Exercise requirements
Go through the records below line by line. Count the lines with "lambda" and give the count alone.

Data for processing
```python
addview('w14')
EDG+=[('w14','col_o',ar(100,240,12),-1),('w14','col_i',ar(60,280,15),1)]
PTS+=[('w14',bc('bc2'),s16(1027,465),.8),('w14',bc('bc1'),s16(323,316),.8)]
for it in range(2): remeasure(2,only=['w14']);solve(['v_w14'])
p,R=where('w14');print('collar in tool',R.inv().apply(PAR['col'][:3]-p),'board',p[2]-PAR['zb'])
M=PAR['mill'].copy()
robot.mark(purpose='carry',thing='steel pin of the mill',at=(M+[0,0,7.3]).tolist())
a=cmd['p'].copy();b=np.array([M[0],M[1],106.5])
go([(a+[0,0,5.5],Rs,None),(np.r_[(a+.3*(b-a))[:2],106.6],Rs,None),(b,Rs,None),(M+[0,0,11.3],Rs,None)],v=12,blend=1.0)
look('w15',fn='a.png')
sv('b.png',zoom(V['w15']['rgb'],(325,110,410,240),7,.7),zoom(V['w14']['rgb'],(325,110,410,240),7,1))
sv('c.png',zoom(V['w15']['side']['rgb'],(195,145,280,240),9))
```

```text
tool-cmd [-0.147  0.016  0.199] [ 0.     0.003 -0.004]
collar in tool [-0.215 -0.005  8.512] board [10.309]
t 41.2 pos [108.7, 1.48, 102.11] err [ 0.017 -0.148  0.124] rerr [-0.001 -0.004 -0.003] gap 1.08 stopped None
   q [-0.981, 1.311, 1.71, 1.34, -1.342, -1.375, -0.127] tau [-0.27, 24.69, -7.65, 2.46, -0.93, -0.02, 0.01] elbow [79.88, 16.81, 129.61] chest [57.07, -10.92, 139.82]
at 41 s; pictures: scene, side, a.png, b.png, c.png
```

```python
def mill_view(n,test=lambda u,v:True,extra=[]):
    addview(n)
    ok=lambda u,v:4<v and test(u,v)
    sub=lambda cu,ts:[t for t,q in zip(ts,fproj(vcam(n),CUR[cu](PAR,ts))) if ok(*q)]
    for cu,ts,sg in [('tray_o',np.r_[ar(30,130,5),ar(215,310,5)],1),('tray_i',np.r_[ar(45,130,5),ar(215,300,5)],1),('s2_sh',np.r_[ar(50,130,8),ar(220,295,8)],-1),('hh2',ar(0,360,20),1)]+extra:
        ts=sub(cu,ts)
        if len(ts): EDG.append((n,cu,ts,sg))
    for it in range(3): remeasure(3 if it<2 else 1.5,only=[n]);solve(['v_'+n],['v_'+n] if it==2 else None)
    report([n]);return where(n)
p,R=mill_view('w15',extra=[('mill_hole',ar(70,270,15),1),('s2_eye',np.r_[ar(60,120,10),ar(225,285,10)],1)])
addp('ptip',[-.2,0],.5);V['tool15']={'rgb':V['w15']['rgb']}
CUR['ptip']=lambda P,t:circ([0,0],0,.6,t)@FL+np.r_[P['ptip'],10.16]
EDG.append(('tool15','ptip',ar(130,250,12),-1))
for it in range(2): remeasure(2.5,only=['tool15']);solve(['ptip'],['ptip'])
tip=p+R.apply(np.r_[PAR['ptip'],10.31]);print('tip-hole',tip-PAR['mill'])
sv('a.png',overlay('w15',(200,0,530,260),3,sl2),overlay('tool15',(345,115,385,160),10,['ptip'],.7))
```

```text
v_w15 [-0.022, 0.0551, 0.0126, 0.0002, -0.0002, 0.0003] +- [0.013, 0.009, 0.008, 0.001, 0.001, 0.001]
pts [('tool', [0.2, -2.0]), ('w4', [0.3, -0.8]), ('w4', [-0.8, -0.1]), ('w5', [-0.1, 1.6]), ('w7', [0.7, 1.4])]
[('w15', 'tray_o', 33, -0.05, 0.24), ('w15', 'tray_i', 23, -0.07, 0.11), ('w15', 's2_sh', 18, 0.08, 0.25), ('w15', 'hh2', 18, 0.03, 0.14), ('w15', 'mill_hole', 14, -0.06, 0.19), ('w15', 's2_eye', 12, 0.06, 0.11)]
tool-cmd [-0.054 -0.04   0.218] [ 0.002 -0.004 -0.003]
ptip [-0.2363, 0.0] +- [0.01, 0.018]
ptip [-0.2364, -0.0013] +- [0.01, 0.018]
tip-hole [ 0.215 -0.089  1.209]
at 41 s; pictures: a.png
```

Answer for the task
4